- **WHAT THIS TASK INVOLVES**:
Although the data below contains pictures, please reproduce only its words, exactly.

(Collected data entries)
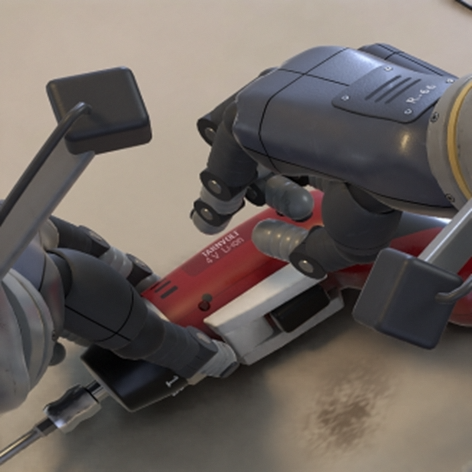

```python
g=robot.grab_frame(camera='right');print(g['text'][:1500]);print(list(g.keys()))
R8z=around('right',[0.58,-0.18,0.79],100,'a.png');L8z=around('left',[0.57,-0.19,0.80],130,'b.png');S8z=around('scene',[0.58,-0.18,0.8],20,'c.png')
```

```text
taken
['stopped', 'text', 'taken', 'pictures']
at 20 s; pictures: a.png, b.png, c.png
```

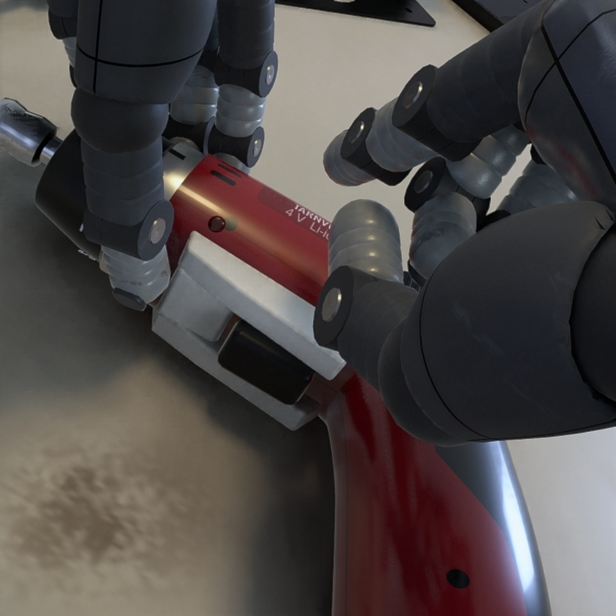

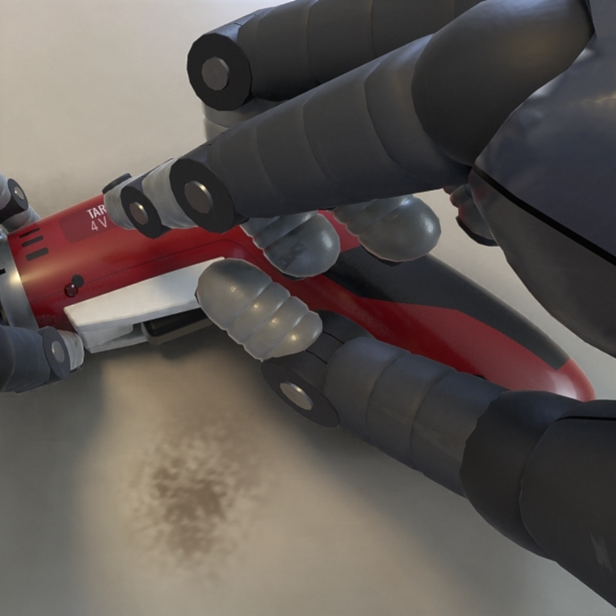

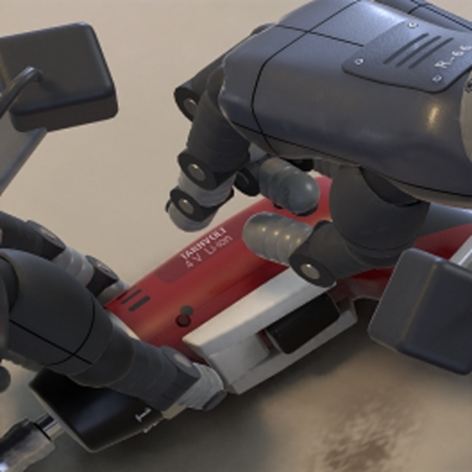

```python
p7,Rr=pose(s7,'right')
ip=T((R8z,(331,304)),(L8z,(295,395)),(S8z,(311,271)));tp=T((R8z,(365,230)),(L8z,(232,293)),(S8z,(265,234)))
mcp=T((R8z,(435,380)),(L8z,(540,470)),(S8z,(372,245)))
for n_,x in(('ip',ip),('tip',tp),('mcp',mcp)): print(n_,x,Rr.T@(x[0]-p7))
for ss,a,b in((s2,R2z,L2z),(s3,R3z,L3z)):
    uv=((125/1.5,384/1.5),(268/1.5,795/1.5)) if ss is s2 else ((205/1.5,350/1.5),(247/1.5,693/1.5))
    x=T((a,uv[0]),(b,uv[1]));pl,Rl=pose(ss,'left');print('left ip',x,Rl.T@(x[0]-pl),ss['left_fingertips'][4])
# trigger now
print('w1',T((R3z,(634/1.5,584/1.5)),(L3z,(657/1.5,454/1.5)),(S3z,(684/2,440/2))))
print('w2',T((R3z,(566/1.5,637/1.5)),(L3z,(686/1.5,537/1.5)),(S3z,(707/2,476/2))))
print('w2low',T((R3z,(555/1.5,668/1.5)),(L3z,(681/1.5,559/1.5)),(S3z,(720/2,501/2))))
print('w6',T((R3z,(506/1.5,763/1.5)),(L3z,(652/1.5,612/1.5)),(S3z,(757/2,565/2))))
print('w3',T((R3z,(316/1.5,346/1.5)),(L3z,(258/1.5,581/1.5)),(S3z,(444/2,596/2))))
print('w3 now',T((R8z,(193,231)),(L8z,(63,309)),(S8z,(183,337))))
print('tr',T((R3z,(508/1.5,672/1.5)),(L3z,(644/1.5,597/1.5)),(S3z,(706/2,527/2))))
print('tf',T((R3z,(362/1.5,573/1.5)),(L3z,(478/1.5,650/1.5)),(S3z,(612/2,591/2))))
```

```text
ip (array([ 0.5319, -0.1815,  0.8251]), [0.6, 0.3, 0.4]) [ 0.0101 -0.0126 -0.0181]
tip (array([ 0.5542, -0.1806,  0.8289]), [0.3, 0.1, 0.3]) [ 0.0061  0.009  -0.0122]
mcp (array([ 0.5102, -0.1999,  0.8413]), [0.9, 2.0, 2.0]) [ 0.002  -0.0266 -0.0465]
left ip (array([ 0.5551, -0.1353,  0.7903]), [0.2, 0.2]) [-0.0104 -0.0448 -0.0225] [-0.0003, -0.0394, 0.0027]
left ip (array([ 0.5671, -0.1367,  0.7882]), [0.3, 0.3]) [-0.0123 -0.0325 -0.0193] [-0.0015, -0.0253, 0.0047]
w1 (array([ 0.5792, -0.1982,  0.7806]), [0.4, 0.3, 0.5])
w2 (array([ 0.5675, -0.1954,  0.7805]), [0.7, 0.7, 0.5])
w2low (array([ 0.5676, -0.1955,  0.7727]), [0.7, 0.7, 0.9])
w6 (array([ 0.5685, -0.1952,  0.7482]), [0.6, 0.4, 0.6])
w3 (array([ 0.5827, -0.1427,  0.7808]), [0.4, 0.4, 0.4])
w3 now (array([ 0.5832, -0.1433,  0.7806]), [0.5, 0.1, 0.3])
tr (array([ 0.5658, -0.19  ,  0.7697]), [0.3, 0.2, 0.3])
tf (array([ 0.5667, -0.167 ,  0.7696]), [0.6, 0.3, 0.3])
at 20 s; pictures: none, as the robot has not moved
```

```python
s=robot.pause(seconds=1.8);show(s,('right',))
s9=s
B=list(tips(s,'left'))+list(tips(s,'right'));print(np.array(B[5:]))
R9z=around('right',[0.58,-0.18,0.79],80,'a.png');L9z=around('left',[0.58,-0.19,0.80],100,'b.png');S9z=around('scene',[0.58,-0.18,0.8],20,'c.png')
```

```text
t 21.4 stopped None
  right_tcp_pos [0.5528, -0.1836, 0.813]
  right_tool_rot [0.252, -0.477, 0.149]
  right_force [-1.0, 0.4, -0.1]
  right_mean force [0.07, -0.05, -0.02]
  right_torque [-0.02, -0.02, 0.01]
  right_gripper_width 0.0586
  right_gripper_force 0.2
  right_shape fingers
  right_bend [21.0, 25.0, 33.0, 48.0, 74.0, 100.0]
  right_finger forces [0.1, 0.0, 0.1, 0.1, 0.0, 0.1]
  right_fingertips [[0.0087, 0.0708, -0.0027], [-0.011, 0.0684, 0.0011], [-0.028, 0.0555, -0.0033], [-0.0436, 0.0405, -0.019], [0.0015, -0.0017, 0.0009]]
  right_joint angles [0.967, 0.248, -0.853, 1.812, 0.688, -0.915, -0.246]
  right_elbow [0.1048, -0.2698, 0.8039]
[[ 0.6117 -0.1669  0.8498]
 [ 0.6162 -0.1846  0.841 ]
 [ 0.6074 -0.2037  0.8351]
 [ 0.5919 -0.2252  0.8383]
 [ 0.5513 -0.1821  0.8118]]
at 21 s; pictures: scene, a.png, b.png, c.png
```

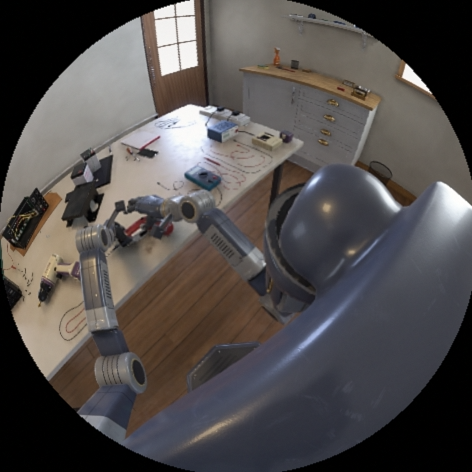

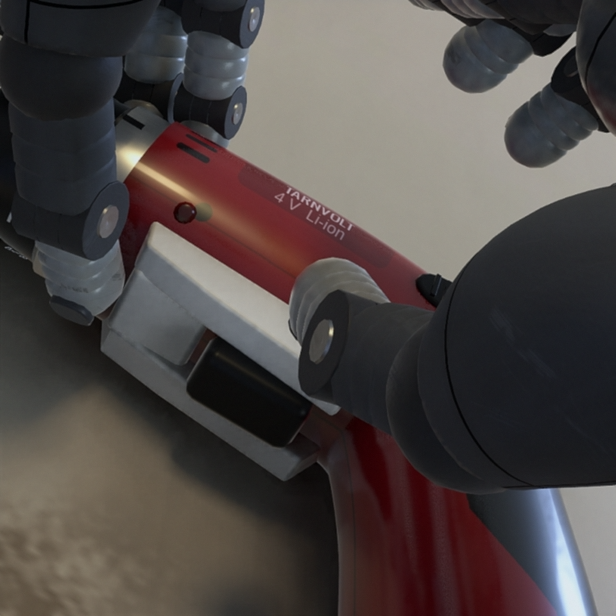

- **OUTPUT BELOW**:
```python
g=robot.grab_frame(camera='right');print(g['text'][:1500]);print(list(g.keys()))
R8z=around('right',[0.58,-0.18,0.79],100,'a.png');L8z=around('left',[0.57,-0.19,0.80],130,'b.png');S8z=around('scene',[0.58,-0.18,0.8],20,'c.png')
```

```text
taken
['stopped', 'text', 'taken', 'pictures']
at 20 s; pictures: a.png, b.png, c.png
```




```python
p7,Rr=pose(s7,'right')
ip=T((R8z,(331,304)),(L8z,(295,395)),(S8z,(311,271)));tp=T((R8z,(365,230)),(L8z,(232,293)),(S8z,(265,234)))
mcp=T((R8z,(435,380)),(L8z,(540,470)),(S8z,(372,245)))
for n_,x in(('ip',ip),('tip',tp),('mcp',mcp)): print(n_,x,Rr.T@(x[0]-p7))
for ss,a,b in((s2,R2z,L2z),(s3,R3z,L3z)):
    uv=((125/1.5,384/1.5),(268/1.5,795/1.5)) if ss is s2 else ((205/1.5,350/1.5),(247/1.5,693/1.5))
    x=T((a,uv[0]),(b,uv[1]));pl,Rl=pose(ss,'left');print('left ip',x,Rl.T@(x[0]-pl),ss['left_fingertips'][4])
# trigger now
print('w1',T((R3z,(634/1.5,584/1.5)),(L3z,(657/1.5,454/1.5)),(S3z,(684/2,440/2))))
print('w2',T((R3z,(566/1.5,637/1.5)),(L3z,(686/1.5,537/1.5)),(S3z,(707/2,476/2))))
print('w2low',T((R3z,(555/1.5,668/1.5)),(L3z,(681/1.5,559/1.5)),(S3z,(720/2,501/2))))
print('w6',T((R3z,(506/1.5,763/1.5)),(L3z,(652/1.5,612/1.5)),(S3z,(757/2,565/2))))
print('w3',T((R3z,(316/1.5,346/1.5)),(L3z,(258/1.5,581/1.5)),(S3z,(444/2,596/2))))
print('w3 now',T((R8z,(193,231)),(L8z,(63,309)),(S8z,(183,337))))
print('tr',T((R3z,(508/1.5,672/1.5)),(L3z,(644/1.5,597/1.5)),(S3z,(706/2,527/2))))
print('tf',T((R3z,(362/1.5,573/1.5)),(L3z,(478/1.5,650/1.5)),(S3z,(612/2,591/2))))
```

```text
ip (array([ 0.5319, -0.1815,  0.8251]), [0.6, 0.3, 0.4]) [ 0.0101 -0.0126 -0.0181]
tip (array([ 0.5542, -0.1806,  0.8289]), [0.3, 0.1, 0.3]) [ 0.0061  0.009  -0.0122]
mcp (array([ 0.5102, -0.1999,  0.8413]), [0.9, 2.0, 2.0]) [ 0.002  -0.0266 -0.0465]
left ip (array([ 0.5551, -0.1353,  0.7903]), [0.2, 0.2]) [-0.0104 -0.0448 -0.0225] [-0.0003, -0.0394, 0.0027]
left ip (array([ 0.5671, -0.1367,  0.7882]), [0.3, 0.3]) [-0.0123 -0.0325 -0.0193] [-0.0015, -0.0253, 0.0047]
w1 (array([ 0.5792, -0.1982,  0.7806]), [0.4, 0.3, 0.5])
w2 (array([ 0.5675, -0.1954,  0.7805]), [0.7, 0.7, 0.5])
w2low (array([ 0.5676, -0.1955,  0.7727]), [0.7, 0.7, 0.9])
w6 (array([ 0.5685, -0.1952,  0.7482]), [0.6, 0.4, 0.6])
w3 (array([ 0.5827, -0.1427,  0.7808]), [0.4, 0.4, 0.4])
w3 now (array([ 0.5832, -0.1433,  0.7806]), [0.5, 0.1, 0.3])
tr (array([ 0.5658, -0.19  ,  0.7697]), [0.3, 0.2, 0.3])
tf (array([ 0.5667, -0.167 ,  0.7696]), [0.6, 0.3, 0.3])
at 20 s; pictures: none, as the robot has not moved
```

```python
s=robot.pause(seconds=1.8);show(s,('right',))
s9=s
B=list(tips(s,'left'))+list(tips(s,'right'));print(np.array(B[5:]))
R9z=around('right',[0.58,-0.18,0.79],80,'a.png');L9z=around('left',[0.58,-0.19,0.80],100,'b.png');S9z=around('scene',[0.58,-0.18,0.8],20,'c.png')
```

```text
t 21.4 stopped None
  right_tcp_pos [0.5528, -0.1836, 0.813]
  right_tool_rot [0.252, -0.477, 0.149]
  right_force [-1.0, 0.4, -0.1]
  right_mean force [0.07, -0.05, -0.02]
  right_torque [-0.02, -0.02, 0.01]
  right_gripper_width 0.0586
  right_gripper_force 0.2
  right_shape fingers
  right_bend [21.0, 25.0, 33.0, 48.0, 74.0, 100.0]
  right_finger forces [0.1, 0.0, 0.1, 0.1, 0.0, 0.1]
  right_fingertips [[0.0087, 0.0708, -0.0027], [-0.011, 0.0684, 0.0011], [-0.028, 0.0555, -0.0033], [-0.0436, 0.0405, -0.019], [0.0015, -0.0017, 0.0009]]
  right_joint angles [0.967, 0.248, -0.853, 1.812, 0.688, -0.915, -0.246]
  right_elbow [0.1048, -0.2698, 0.8039]
[[ 0.6117 -0.1669  0.8498]
 [ 0.6162 -0.1846  0.841 ]
 [ 0.6074 -0.2037  0.8351]
 [ 0.5919 -0.2252  0.8383]
 [ 0.5513 -0.1821  0.8118]]
at 21 s; pictures: scene, a.png, b.png, c.png
```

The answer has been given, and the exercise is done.